The researchers collected and summarized research studies that compared different ways of operating for gallbladder cancer – open surgery, laparoscopic surgery and robotic surgery. They reviewed how gallbladder cancer is found (including “incidental” cancers discovered after a routine gallbladder removal), what the standard curative operation includes, what outcomes have been reported (complications, blood loss, hospital stay, lymph node yield and survival), and how recurrence happens over time.
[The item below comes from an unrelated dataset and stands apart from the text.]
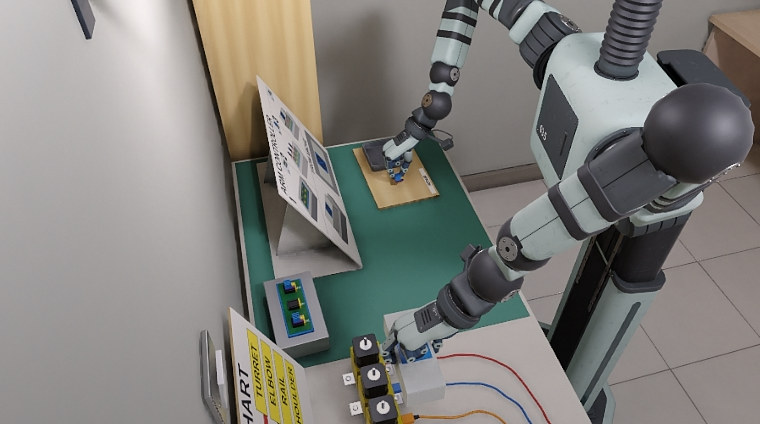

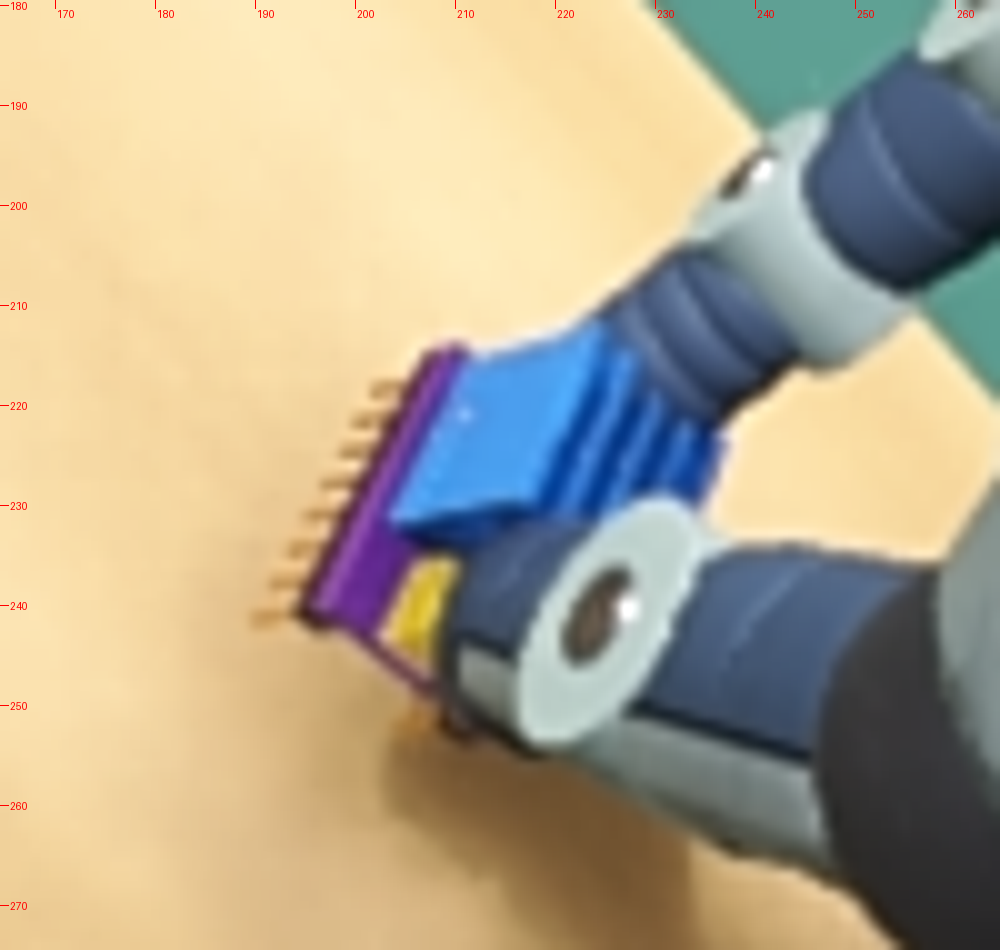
They also described a step‑by‑step setup for robotic radical gallbladder cancer surgery (positioning, trocar placement, lymph node dissection and liver resection).

According to the researchers, this review supports that robotic surgery can be a reasonable option for surgeons and cancer teams treating carefully selected gallbladder cancer patients—especially when the operation is done in experienced hepato-pancreato-biliary centers. “It also highlights what “good cancer surgery” must include: a proper liver margin, a thorough lymph node dissection (at least 6 nodes), and careful planning for incidental cases and for follow‑up imaging because recurrence is common,” adds Vega, who also is a hepato-bilio-pancreatic surgeon at Boston Medical Center. He is currently leading an international collaborative study aimed at generating more robust evidence to guide when and how robotic surgery should be used in gallbladder cancer.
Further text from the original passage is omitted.